John Milton, one of England’s finest poets, played a small organ as a young man with his family music consort and was considered to have “a most tuneable ear”. Organs are reflected in his poem Il Pensoroso: There let the pealing organ blow, to the full voiced quire below. Considering his musical background Milton would surely have appreciated the evensong service at Portsmouth Cathedral we were privileged to attend in June. He could, quite possibly, have been familiar with the canticles, The First Service – Thomas Weelkes, with men’s voices and organ continuo, as Milton lived until 1674, surviving Weelkes by some fifty years.

   Of course, Portsmouth is principally noted for its maritime connections and history, but our visit revealed a much broader cultural palette, discovering organs and music of consummate quality. The Cathedral Church of St Thomas, together with its 20th century extensions and embellishments, is an aesthetic delight. The modern Romanesque nave in no way overshadows the essence of the original 1185 Quire with its historic warmth and all-enveloping acoustic that musically enhances and blends voices and instruments into a silken whole. Speaking into this acoustic, the 1861 Nicholson organ, rebuilt with new soundboards and actions, is a delicate yet colourful delectation of English tonality. Providing a contrast, we also visited St Mary’s Church Portsea, which offered a thirty-eight-stop J W Walker organ, built and installed in 1886; an organ for those who enjoy more tonal weight, richness and excitement.

   We are fortunate to have access to venues and instruments not normally accessible to the public, which made our January meeting at Tonbridge School particularly rewarding. Following the disastrous fire, some twenty years ago, the school’s rebuilt Edwardian chapel still retains an impressive grandeur, although the Marcussen & Søn organ, completed in 1995, is a very different animal from the chapel’s original 1909 Binns organ. However, Julian Thomas, the Chapel Organist, gave a revealing demonstration with music by Bach, Vierne and Howells.

  Nothing can compete with Canterbury’s grandeur as we were reminded when we attended evensong at the Cathedral in February. Here a number of members were free to explore the organ following the service, bestowing that extra frisson of excitement.

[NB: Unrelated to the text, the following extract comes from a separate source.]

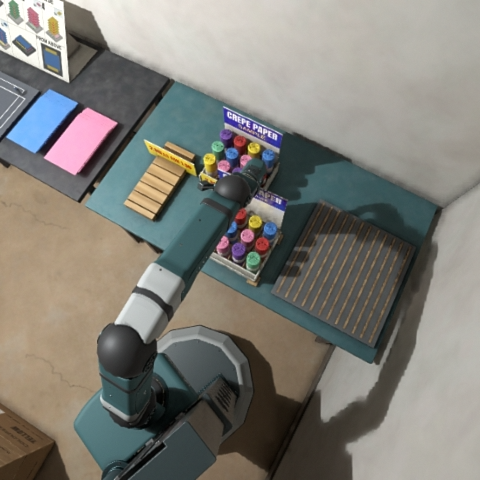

   In May, Canterbury came to us in the guise of Dr David Flood, who had so kindly agreed to adjudicate at our Organ Festival at Maidstone. Candidate numbers where down on last year, but not in quality and David Flood’s mini master classes and adjudication added to a successful day.

   Many members enjoy our visits to smaller churches, with their unique character and wealth of history, if not particularly large organs. There was much enthusiasm for Minster Abbey, Queenborough and the Ashford villages this spring; and with time to chat and compare notes, these are often the meetings where members unwittingly spread their enthusiasms, the airborne pathogens of contagious excitement circulating amongst the assembled gathering.

   The rewarding interest and pleasure to be derived from such meetings is boundless and our committee commits time, thought and effort to arranging some fascinating visits for us; if you haven’t been to a meeting for a while why not sample what is on offer in the coming months?